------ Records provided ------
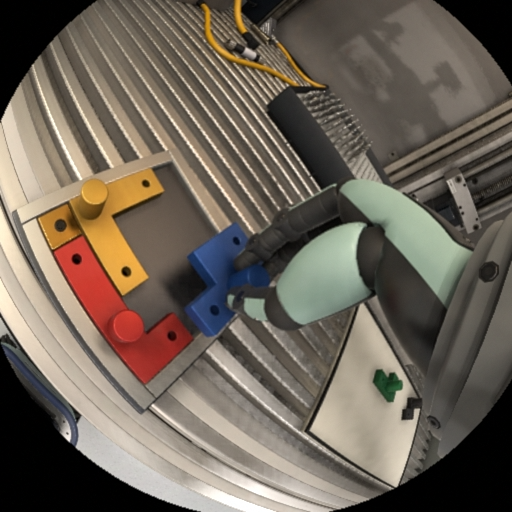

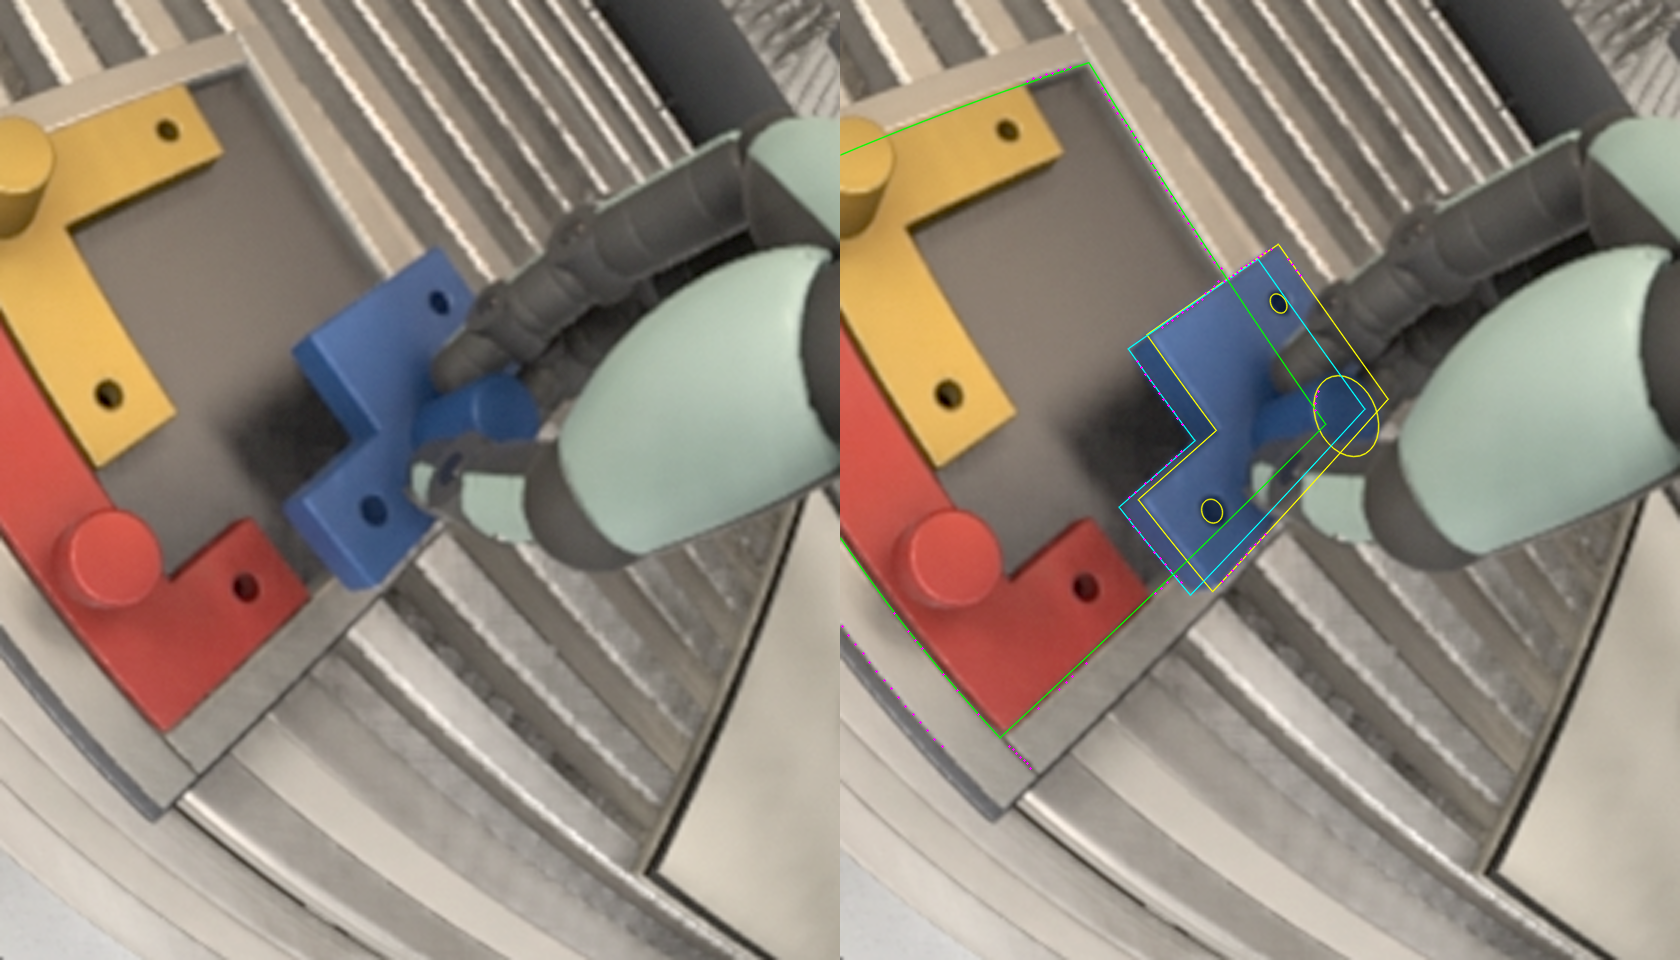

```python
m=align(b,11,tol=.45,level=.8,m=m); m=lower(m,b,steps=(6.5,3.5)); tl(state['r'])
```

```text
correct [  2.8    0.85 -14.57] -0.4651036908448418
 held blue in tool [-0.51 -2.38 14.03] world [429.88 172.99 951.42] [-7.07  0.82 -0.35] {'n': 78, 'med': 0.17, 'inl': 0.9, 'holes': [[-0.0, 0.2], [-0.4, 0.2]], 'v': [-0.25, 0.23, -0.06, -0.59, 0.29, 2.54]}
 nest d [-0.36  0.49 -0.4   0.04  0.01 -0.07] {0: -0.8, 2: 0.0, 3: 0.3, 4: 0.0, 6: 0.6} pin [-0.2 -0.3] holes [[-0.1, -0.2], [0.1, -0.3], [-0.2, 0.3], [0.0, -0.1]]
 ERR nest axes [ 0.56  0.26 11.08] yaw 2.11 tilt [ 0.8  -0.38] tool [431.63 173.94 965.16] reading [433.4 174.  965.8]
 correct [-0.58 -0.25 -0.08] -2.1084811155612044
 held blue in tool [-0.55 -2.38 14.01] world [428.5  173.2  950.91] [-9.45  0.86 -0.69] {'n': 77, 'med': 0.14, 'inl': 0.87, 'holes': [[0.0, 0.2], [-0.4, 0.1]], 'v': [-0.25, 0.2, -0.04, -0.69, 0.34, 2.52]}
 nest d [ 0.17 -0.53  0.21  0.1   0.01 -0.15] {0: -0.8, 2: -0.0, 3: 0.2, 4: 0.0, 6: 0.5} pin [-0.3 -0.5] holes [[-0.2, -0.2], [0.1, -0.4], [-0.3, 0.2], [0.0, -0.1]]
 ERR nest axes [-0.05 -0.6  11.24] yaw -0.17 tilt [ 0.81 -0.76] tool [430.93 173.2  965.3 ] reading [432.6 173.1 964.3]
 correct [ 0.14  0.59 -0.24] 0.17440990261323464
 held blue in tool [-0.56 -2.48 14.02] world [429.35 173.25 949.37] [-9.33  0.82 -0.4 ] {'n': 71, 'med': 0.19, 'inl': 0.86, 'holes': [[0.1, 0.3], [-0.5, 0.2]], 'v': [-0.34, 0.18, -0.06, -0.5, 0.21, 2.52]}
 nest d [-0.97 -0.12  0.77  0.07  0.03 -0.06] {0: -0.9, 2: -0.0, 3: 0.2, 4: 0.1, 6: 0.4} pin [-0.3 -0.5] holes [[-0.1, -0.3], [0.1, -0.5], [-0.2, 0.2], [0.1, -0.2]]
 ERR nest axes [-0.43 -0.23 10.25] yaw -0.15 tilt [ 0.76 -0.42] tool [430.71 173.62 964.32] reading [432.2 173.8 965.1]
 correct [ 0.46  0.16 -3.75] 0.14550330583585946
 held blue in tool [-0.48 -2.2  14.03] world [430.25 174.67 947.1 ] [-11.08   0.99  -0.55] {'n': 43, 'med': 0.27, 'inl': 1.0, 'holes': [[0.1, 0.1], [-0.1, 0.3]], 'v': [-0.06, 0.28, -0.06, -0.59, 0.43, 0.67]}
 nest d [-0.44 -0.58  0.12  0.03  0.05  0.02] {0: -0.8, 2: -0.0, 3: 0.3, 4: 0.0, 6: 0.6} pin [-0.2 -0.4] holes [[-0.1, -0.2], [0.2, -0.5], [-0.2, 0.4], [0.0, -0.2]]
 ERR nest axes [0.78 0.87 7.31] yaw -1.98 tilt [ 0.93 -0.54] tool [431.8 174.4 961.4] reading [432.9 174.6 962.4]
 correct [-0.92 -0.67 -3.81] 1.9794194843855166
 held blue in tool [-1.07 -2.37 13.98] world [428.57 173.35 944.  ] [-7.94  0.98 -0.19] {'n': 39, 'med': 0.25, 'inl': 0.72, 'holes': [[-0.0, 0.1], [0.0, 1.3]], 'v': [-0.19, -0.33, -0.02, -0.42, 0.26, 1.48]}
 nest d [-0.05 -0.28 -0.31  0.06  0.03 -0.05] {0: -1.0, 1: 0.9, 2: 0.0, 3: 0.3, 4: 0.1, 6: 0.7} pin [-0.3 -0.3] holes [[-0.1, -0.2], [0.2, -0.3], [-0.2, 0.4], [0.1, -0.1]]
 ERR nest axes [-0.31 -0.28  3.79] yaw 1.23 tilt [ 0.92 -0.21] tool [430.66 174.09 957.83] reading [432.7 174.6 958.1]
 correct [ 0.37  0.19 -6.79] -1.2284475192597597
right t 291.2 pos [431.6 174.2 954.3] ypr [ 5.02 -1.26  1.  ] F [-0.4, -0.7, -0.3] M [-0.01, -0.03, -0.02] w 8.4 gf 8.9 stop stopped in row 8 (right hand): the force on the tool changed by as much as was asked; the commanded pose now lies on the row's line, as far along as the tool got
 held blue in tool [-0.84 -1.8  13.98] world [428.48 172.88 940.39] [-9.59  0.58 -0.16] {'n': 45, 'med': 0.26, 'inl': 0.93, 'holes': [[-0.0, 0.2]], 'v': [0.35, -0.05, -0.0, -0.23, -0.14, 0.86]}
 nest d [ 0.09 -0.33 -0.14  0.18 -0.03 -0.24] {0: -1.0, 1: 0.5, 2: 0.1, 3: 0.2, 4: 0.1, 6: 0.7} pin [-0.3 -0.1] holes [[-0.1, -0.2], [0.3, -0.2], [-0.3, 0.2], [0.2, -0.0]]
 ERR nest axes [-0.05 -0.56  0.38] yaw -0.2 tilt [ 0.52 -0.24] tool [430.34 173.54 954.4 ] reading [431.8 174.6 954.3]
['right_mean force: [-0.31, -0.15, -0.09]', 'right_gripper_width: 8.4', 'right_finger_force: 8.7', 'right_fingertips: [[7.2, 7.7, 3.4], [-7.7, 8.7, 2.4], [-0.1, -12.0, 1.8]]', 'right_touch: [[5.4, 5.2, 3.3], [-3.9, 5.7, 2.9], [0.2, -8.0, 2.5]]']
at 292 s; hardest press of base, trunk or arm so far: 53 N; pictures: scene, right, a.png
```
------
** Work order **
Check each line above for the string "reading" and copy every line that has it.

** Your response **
 ERR nest axes [ 0.56  0.26 11.08] yaw 2.11 tilt [ 0.8  -0.38] tool [431.63 173.94 965.16] reading [433.4 174.  965.8]
 ERR nest axes [-0.05 -0.6  11.24] yaw -0.17 tilt [ 0.81 -0.76] tool [430.93 173.2  965.3 ] reading [432.6 173.1 964.3]
 ERR nest axes [-0.43 -0.23 10.25] yaw -0.15 tilt [ 0.76 -0.42] tool [430.71 173.62 964.32] reading [432.2 173.8 965.1]
 ERR nest axes [0.78 0.87 7.31] yaw -1.98 tilt [ 0.93 -0.54] tool [431.8 174.4 961.4] reading [432.9 174.6 962.4]
 ERR nest axes [-0.31 -0.28  3.79] yaw 1.23 tilt [ 0.92 -0.21] tool [430.66 174.09 957.83] reading [432.7 174.6 958.1]
 ERR nest axes [-0.05 -0.56  0.38] yaw -0.2 tilt [ 0.52 -0.24] tool [430.34 173.54 954.4 ] reading [431.8 174.6 954.3]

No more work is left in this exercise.